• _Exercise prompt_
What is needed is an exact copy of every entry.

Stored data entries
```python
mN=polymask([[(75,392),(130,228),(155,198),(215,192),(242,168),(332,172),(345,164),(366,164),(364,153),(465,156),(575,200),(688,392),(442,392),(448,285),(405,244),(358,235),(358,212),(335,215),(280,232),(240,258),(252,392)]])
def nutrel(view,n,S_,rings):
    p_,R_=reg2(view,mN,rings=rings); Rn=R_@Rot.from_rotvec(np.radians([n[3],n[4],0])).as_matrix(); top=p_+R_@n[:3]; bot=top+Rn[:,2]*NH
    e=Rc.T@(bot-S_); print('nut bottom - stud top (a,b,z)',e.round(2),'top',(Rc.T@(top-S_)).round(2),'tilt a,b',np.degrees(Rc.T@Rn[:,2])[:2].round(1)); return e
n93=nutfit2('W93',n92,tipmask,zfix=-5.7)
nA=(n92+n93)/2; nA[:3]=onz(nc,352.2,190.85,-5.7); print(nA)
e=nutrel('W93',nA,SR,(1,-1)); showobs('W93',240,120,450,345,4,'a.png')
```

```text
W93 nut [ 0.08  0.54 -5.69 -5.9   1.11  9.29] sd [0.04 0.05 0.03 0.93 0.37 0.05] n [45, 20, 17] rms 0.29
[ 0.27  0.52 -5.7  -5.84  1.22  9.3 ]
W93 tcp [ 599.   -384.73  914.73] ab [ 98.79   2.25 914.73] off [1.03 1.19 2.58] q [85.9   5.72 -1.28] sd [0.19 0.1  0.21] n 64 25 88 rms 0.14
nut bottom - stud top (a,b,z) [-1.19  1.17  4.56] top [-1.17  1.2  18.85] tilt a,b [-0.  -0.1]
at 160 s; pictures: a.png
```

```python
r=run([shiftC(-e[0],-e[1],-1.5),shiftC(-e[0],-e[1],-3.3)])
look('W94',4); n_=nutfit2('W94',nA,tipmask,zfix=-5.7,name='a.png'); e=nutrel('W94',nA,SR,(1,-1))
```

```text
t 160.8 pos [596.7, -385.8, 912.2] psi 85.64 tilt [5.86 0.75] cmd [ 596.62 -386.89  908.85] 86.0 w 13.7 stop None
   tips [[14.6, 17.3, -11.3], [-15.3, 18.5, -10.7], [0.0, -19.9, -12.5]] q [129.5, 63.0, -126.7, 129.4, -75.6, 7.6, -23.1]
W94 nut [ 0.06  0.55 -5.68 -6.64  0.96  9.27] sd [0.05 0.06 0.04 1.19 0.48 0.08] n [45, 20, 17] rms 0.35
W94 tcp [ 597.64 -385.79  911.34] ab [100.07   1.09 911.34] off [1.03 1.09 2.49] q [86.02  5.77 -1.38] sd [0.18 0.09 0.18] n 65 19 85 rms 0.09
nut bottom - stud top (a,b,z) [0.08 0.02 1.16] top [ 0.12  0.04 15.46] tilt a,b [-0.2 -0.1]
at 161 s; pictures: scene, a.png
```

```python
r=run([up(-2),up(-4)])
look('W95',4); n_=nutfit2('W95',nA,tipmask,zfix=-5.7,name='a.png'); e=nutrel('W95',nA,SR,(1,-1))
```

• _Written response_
```python
mN=polymask([[(75,392),(130,228),(155,198),(215,192),(242,168),(332,172),(345,164),(366,164),(364,153),(465,156),(575,200),(688,392),(442,392),(448,285),(405,244),(358,235),(358,212),(335,215),(280,232),(240,258),(252,392)]])
def nutrel(view,n,S_,rings):
    p_,R_=reg2(view,mN,rings=rings); Rn=R_@Rot.from_rotvec(np.radians([n[3],n[4],0])).as_matrix(); top=p_+R_@n[:3]; bot=top+Rn[:,2]*NH
    e=Rc.T@(bot-S_); print('nut bottom - stud top (a,b,z)',e.round(2),'top',(Rc.T@(top-S_)).round(2),'tilt a,b',np.degrees(Rc.T@Rn[:,2])[:2].round(1)); return e
n93=nutfit2('W93',n92,tipmask,zfix=-5.7)
nA=(n92+n93)/2; nA[:3]=onz(nc,352.2,190.85,-5.7); print(nA)
e=nutrel('W93',nA,SR,(1,-1)); showobs('W93',240,120,450,345,4,'a.png')
```

```text
W93 nut [ 0.08  0.54 -5.69 -5.9   1.11  9.29] sd [0.04 0.05 0.03 0.93 0.37 0.05] n [45, 20, 17] rms 0.29
[ 0.27  0.52 -5.7  -5.84  1.22  9.3 ]
W93 tcp [ 599.   -384.73  914.73] ab [ 98.79   2.25 914.73] off [1.03 1.19 2.58] q [85.9   5.72 -1.28] sd [0.19 0.1  0.21] n 64 25 88 rms 0.14
nut bottom - stud top (a,b,z) [-1.19  1.17  4.56] top [-1.17  1.2  18.85] tilt a,b [-0.  -0.1]
at 160 s; pictures: a.png
```

```python
r=run([shiftC(-e[0],-e[1],-1.5),shiftC(-e[0],-e[1],-3.3)])
look('W94',4); n_=nutfit2('W94',nA,tipmask,zfix=-5.7,name='a.png'); e=nutrel('W94',nA,SR,(1,-1))
```

```text
t 160.8 pos [596.7, -385.8, 912.2] psi 85.64 tilt [5.86 0.75] cmd [ 596.62 -386.89  908.85] 86.0 w 13.7 stop None
   tips [[14.6, 17.3, -11.3], [-15.3, 18.5, -10.7], [0.0, -19.9, -12.5]] q [129.5, 63.0, -126.7, 129.4, -75.6, 7.6, -23.1]
W94 nut [ 0.06  0.55 -5.68 -6.64  0.96  9.27] sd [0.05 0.06 0.04 1.19 0.48 0.08] n [45, 20, 17] rms 0.35
W94 tcp [ 597.64 -385.79  911.34] ab [100.07   1.09 911.34] off [1.03 1.09 2.49] q [86.02  5.77 -1.38] sd [0.18 0.09 0.18] n 65 19 85 rms 0.09
nut bottom - stud top (a,b,z) [0.08 0.02 1.16] top [ 0.12  0.04 15.46] tilt a,b [-0.2 -0.1]
at 161 s; pictures: scene, a.png
```

```python
r=run([up(-2),up(-4)])
look('W95',4); n_=nutfit2('W95',nA,tipmask,zfix=-5.7,name='a.png'); e=nutrel('W95',nA,SR,(1,-1))
```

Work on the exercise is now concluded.